Graham has hailed as “inflation busting” a recent 15.8 percent pay agreement at Stagecoach which covers a single garage in Worthing in the south of England. The one-year deal is being paid in three instalments.
Unite has likewise foregrounded a two-year agreement for 13.3 percent covering 180 drivers is at Leicester Citybus. The franchise is operated by First Group, another highly profitable company which paid out £500 million in dividends to shareholders last year. The union claims the deal is indexed to inflation based upon an agreement that the company will re-enter negotiations if the RPI rate is 5.5 percent or more in 10 months’ time. This only means that Unite is committed to more behind-closed-doors talks with the company to suppress strike action.
In opposition to this divide and rule policy there is a broad-based sentiment for nationwide action by bus workers who recognise that a successful struggle cannot be waged at a local level. The pandemic and the key role of bus workers has reinforced a sense of class unity against companies who have treated their lives as so much cannon fodder in defence of their bottom line. This has led to demands for ending pay disparity—even between garages in the same bargaining units—and significantly inferior terms for newer entrants.
Unite has not made these elementary demands, exposing the inaccuracy of the term “union” to describe an organisation which facilitates the division of workers on behalf of the employers.
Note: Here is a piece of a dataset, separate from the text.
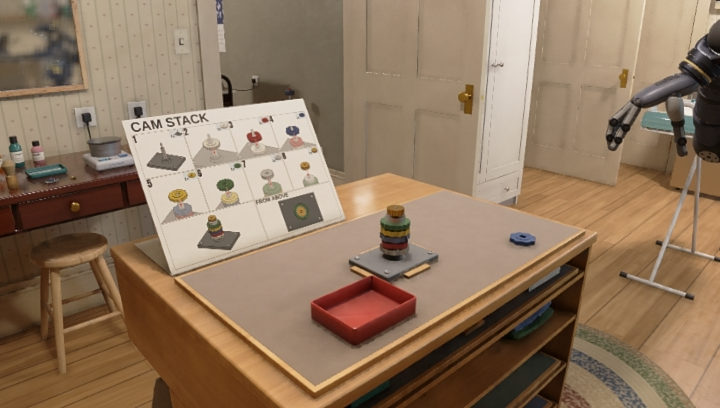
While workers are striving to reverse the impact of decades of privatisation, the message from Graham is to accept chump change.
Unite is seeking to deepen its corporatist relations with the private operators by guaranteeing industrial peace. It has been the key mechanism in holding back a strike wave in the industry for the last year, ensuring that 20 pay disputes across the Stagecoach network did not translate into national action. The net result of this has been a further lowering of bus workers’ pay in the face of rampant inflation. The two significant strikes it was unable to prevent were kept isolated and ended with sellout agreements falsely packaged as “victories.” It has followed the same playbook at Arriva.
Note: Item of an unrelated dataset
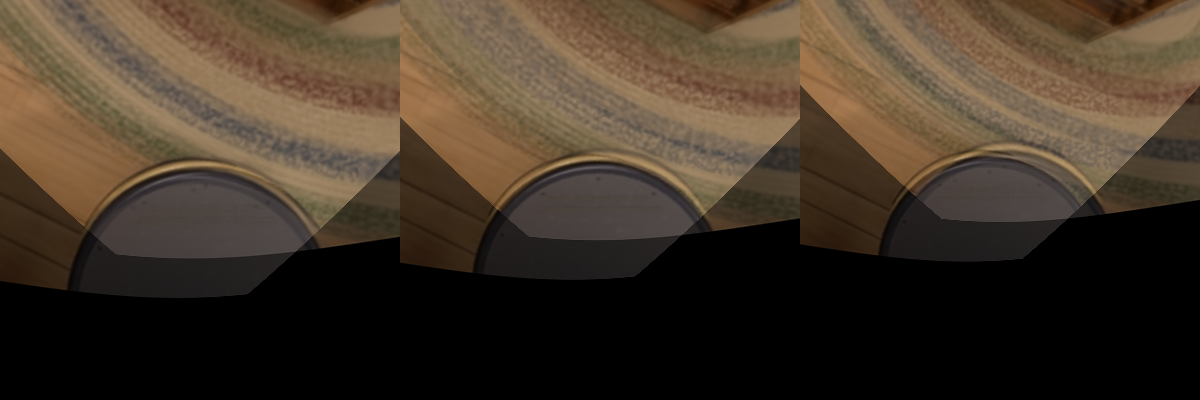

To fight against both the employers and Unite’s sabotage, bus workers need genuine organisations of struggle—a network of rank-and-file committees which will break down the sectional divisions and expand disputes. A genuine pay struggle must be combined with opposition to the new benchmarks of exploitation demanded by the bus companies, including reduced break times and sick pay and the lengthening of working hours. It also requires the fight for the adoption of emergency health measures against COVID-19 as bus workers are once again left defenceless on the frontline against a resurgence of the pandemic.
We encourage all bus workers to read and share the statement of the Socialist Equality Party, “The British rail strike: Mobilise the entire working class against the Johnson government!”, which outlines a program of industrial and political struggle. It explains:
“The prospect of a general strike is real, due to widespread sentiment for defeating and bringing down a despised government whose austerity drive, ‘let rip’ response to COVID-19, and reckless warmongering have produced untold suffering. But this must become the conscious aim of the emerging movement.
“The ruling class wants to finish the job Thatcher began in 1984, when she set out to break the miners to end all opposition to her social counter-revolution. The working class must seize the opportunity to revenge that defeat and reverse the decades of betrayals and losses that followed.”